Previous Post Next Post

6 Comments

  • Reply Anna 21 de julho de 2015 at 1:29 AM

    Ai amiga, não consegui gostar de Reality Bites? É totalmente o tipo de filme que eu gosto (anos 90, Winona Rider, Ethan Hawke, gente perdida na vida!!!), mas não colou pra mim. Achei que eles desperdiçaram um enredo super legal com o romance dos dois, e no fim parecia uma comédia romântica meio twisted, SEI LÁ. Não curti. Odeio não curtir as coisas que eu deveria gostar, hahaha.

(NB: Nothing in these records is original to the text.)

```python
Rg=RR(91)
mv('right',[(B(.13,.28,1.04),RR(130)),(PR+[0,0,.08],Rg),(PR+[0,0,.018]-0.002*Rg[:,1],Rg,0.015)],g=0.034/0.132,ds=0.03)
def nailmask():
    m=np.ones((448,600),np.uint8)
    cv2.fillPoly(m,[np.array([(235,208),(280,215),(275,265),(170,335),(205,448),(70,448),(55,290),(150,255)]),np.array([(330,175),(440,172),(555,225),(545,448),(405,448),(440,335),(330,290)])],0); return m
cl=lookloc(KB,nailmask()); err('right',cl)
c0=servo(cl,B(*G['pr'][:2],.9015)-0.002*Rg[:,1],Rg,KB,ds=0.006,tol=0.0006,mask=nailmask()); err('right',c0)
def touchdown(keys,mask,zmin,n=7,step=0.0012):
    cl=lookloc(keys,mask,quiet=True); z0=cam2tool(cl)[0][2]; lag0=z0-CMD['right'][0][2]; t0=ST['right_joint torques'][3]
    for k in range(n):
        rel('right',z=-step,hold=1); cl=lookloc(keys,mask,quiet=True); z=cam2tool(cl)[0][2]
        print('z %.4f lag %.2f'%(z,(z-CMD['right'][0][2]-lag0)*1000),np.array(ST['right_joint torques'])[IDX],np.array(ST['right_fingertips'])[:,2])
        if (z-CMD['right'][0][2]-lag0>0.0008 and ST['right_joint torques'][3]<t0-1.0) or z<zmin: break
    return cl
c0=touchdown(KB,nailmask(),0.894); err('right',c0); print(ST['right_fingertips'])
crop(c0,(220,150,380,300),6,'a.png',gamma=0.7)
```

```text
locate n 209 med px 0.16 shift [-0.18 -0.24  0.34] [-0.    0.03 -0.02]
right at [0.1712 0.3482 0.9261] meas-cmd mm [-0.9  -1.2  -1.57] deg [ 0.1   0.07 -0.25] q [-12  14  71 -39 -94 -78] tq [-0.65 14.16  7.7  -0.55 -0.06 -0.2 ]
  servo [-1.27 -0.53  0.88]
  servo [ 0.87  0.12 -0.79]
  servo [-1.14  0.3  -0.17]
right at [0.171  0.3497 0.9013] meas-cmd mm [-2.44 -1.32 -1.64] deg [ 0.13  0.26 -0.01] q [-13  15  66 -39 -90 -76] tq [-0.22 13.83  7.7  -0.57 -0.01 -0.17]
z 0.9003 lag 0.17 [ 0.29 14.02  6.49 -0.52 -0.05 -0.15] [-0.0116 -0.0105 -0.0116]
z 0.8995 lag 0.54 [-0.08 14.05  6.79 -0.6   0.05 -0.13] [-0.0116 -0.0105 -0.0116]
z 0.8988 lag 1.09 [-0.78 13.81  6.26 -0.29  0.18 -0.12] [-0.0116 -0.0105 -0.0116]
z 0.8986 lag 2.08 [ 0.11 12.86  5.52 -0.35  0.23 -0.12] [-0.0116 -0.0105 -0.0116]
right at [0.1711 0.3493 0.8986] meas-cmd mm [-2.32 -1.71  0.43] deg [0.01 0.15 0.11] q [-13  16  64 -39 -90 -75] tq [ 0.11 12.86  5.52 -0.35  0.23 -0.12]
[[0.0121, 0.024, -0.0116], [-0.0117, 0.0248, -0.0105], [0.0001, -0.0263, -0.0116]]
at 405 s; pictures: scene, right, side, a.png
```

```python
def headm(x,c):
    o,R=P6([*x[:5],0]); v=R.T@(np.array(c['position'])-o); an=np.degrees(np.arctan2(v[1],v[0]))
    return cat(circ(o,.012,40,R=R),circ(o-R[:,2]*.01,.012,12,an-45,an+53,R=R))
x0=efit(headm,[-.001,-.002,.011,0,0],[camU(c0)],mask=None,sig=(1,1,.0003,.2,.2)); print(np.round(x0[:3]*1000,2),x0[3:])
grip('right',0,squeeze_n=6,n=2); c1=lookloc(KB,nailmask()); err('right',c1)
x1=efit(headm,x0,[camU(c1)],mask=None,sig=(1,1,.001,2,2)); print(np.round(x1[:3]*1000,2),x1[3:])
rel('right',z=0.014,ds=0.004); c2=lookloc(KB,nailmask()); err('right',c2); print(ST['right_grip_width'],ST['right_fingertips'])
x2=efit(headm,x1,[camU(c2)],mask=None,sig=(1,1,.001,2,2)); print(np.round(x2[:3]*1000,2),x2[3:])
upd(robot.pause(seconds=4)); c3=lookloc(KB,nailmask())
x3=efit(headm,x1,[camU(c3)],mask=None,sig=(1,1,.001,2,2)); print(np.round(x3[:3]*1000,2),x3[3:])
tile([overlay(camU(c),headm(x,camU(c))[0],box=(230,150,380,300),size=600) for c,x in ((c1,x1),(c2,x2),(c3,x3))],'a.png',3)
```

    Em compensação, Breakfast Club é um dos meus filmes favoritos <3 Não é meu John Hughes preferido, mas acho o melhor dele, disparado. O roteiro desse filme, meu Deus, que coisa maravilhosa. E eu acho incrível a forma como ela nunca subestima os personagens, nunca trata as questões deles como "coisa de adolescente vai passar", nunca é condescendente e nem caricato, e é tudo tão honesto, e os atores são tão incríveis e aaaaaaaaahhhh preciso reassistir. Feels.

    The Duff: preciso! Mas quero ler o livro primeiro. A maioria das resenhas que li foi meio decepcionante, hahaha, mas sabe aquele livro que você se sente atraída e precisa ler no matter what? Então.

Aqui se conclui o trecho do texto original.